China's Base in the Horn of African Has a Huge Underground Bunker
New satellite images show subterranean construction that could provide added protection and more storage space.
Fresh satellite imagery of China’s new military base in Djibouti shows it is significantly more complex, with a large underground component, and an expansive defensive perimeter, than originally thought. The new details only underscore the importance of the facilities and the likelihood that they will serve as more than just a logistics hub for future Chinese operations.
Geopolitical analysis firm Stratfor published the images, which it obtained though another partner, AllSource Analysis, which showed the site in the Horn of Africa as it existed on April 2 and July 4, 2017. The annotated images specifically highlighted new 25 foot wide walls, as well as guard posts and fences. For what is ostensibly a naval facility, there's a notable lack of docks directly adjacent to any of the facilities. But the most impressive feature by far is a massive underground complex covering an estimated area of nearly 250,000 square feet.
“The underground entrance connects to other underground facilities at the base as well,” according to Stratfor’s own analysis. “Besides the large underground structure, several smaller tunnels and bunkers were built throughout the base. This type of construction is in line with known Chinese practices in hardening military bases.”
China’s People’s Liberation Army (PLA) is definitely no stranger to large subterranean construction. The PLA’s Second Artillery Corps, the name of the country’s land-based nuclear forces, operates a single network of more than 3,000 miles of tunnels, which state media has dubbed the “Underground Great Wall.” There’s also the People’s Liberation Army Navy (PLAN) extensive network of underground facilities, including a submarine pen, on Hainan Island.
The underground projects make sense. They afford added protection against attacks and destructive environmental hazards, like sand and severe weather.
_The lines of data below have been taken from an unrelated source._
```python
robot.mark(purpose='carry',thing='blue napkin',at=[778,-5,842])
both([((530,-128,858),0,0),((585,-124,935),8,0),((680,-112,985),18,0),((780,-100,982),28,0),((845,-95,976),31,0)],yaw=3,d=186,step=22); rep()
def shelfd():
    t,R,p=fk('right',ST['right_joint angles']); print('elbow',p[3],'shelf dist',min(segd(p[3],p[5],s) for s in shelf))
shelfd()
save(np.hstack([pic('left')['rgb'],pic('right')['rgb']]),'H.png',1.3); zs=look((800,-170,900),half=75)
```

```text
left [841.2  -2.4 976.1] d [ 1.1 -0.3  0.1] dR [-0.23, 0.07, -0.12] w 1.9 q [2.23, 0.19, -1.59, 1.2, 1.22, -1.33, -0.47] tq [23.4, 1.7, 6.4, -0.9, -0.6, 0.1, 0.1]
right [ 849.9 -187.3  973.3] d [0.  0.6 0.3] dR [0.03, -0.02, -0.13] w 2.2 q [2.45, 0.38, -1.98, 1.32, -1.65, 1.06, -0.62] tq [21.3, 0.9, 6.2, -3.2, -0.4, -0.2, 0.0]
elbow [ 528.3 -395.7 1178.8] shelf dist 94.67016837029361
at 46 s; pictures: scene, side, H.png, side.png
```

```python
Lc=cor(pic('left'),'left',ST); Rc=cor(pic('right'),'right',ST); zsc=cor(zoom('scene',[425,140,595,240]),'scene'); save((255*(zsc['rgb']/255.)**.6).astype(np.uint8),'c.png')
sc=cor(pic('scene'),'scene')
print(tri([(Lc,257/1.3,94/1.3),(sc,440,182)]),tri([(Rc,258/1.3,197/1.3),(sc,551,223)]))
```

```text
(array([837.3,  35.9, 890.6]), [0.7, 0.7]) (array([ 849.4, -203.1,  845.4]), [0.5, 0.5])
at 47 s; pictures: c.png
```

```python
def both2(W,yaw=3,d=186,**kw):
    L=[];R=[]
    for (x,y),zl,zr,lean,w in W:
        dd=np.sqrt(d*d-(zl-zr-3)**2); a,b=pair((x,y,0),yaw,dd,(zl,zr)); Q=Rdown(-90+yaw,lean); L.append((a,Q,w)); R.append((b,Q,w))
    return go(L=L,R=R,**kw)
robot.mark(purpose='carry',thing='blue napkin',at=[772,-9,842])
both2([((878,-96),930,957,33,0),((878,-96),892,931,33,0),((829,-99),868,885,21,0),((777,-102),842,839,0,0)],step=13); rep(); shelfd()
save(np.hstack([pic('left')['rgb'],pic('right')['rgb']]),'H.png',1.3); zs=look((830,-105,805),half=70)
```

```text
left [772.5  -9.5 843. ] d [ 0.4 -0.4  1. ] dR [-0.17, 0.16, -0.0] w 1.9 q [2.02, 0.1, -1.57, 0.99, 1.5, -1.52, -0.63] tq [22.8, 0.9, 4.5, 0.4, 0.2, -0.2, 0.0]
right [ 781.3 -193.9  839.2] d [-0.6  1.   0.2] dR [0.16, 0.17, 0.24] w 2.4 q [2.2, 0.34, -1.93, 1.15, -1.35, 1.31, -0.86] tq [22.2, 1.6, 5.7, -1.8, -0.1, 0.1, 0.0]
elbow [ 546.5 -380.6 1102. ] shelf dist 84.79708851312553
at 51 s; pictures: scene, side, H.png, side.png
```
As Stratfor noted, Chinese personnel could use the space to conduct a variety of activities discreetly, too.
If nothing else, it adds significantly more storage room to what might otherwise be a cramped enclave. A portion of the underground part of the base likely includes hardened bunker areas for a command post and other sensitive operations spaces. With entrances that look large enough to drive vehicles in and out of, the PLA might be able to keep a portion of the base’s motor pool or other equipment safely stored away from the elements. It would be an ideal way of finding room for reserves of fuel, lubricants, and water, too.
The base needs these and other resources to both to perform its day to day functions, whatever they may be, and support PLAN task forces as they move in and out the area. If China hopes to make the base a regular port of call for larger groups of ships, including future carrier battle groups, it will need to have significant reserves of a number of items on hand.
It’s also worth noting that the largest area of underground construction at China’s Djibouti base sits under what otherwise appears to be a series of hangars and an attached aircraft apron that does not appear big enough at present to handle fixed wing aircraft, like fighter jets, surveillance planes, cargo aircraft, or even larger drones, but could support either helicopters or smaller drones. It is possible that fuel storage underneath could feed into pump stations or hydrants above ground.
Having all this on hand would give the base the ability to operate independently from local suppliers for at least a short period of time if necessary, too. Maybe part of the underground complex will contain a generating station to provide a separate and secure power supply, as well.
Whatever the purpose of this underground complex is, it’s definitely an important development and one that highlights many of the points we at The War Zone made earlier in July 2017 when we took an in depth look at China’s plans:
But these official missions are just one piece of the larger picture. Beyond regional security concerns, the facility in Djibouti can only help China obvious desire to expand its military presence well beyond its borders. The African country is strategically located near the Suez Canal, providing a stable, Chinese-controlled stop-over point for military fleets heading to Europe and beyond. Its especially well positioned to both protect the transport of Middle Eastern and African energy and mineral resources critical to China's overall economic development, as well as provide storage space for the fuel and other supplies the PLA needs to conduct operations in Africa and Europe. Having these port facilities will be essential if the country wants to conduct far-flung carrier battle group operations. It seems almost guaranteed that once the base in fully operational the country's first operational carrier, the Liaoning, and its escorts will make it a regular port of call.
There’s likely to be more construction to come, as well. As Stratfor’s analysis pointed out, without its own docks in Djibouti, the PLAN will have to continue using the country’s commercial port facilities. Helicopters could ferry small loads back and forth from ships off shore, but it would be much less efficient than loading and unloading pier side.
When and if the Chinese decide to build these dock works, the final configuration of the base could be considerably larger. To accommodate the carrier Liaoning at its naval complex on Hainan Island, the PLAN built a new pier nearly 2,300 feet long, which made it the largest in the world. The Djibouti facility would need something similar if the flattop ever intended to tie up at the base proper.
But it’s already clear that the Chinese are definitely serious about their new base. The new construction shows they are looking to get as much out of it as they can.